This article appeared in The Hindu, 4th June, regarding the judgment passed by a Division Bench of the Kerela Hight Court in Kochi, on a case where the president of the Perumatty panchayat had refused to renew the liicence granted earlier to the Coca-Cola
company's plant at Plachimada in Palakkad district on the grounds of excessive ground water exploitation by the company. This article challenges the judgment which has been in the favour of the company and raises important questions regarding not only the
integrity of the judicial system but also the insensitivity of major industries of the country towards environmental and social issues. Following is an excerpt from the article:
The former Judge of the Supreme Court, Justice V.R. Krishna Iyer, has observed that "`Coca-Cola' as law has made an imbroglio of our writ jurisdiction and jurisprudence." On Wednesday, a Division Bench of the Kerala High Court in Kochi directed the president
of the Perumatty panchayat to renew in a week the licence granted earlier to the Coca-Cola company's plant at Plachimada in Palakkad district. In a statement, the eminent jurist said: "I have great respect for the judiciary, of which I have been a member both
in Kerala and in the apex court.

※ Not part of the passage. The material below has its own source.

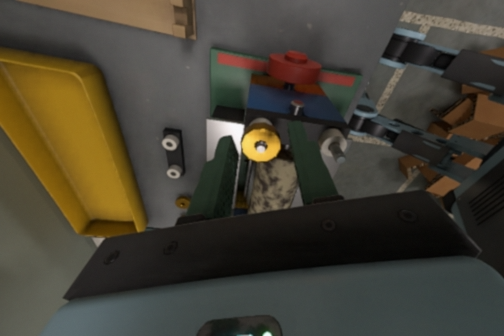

But non-criticism of judicial pronouncements when one considers them as aberrational is a failure of a jurist's duty to the Constitution and the non-exercise of the fundamental right of freedom of expression. We are governed
by the Constitution, but it has been said that the Constitution is what the judges say it is. This does not mean that the `robed brethren' can reduce the law to mere judicial ipse dixits. I suspect the wisdom and constitutionality of the Coca-Cola judgment
recently pronounced by a Division Bench of the Kerala High Court. Maybe I am wrong, or maybe the concerned judges are in error. When licence has been refused for Coca-Cola by a local authority, which is necessary under municipal law, the court cannot hold
that, in certain circumstances, the licence may be deemed to have been granted, thus nullifying the statute. I have not had the time to investigate dialectically the many dimensions of this pronouncement. I must also confess that I have not fully investigated
how, in the face of an earlier decision, a fresh case was instituted before a different bench. This calls for a closer study of the procedure adopted and the substantive law declared. In short, `Coca-Cola' as law has made an imbroglio of our writ jurisdiction
and jurisprudence.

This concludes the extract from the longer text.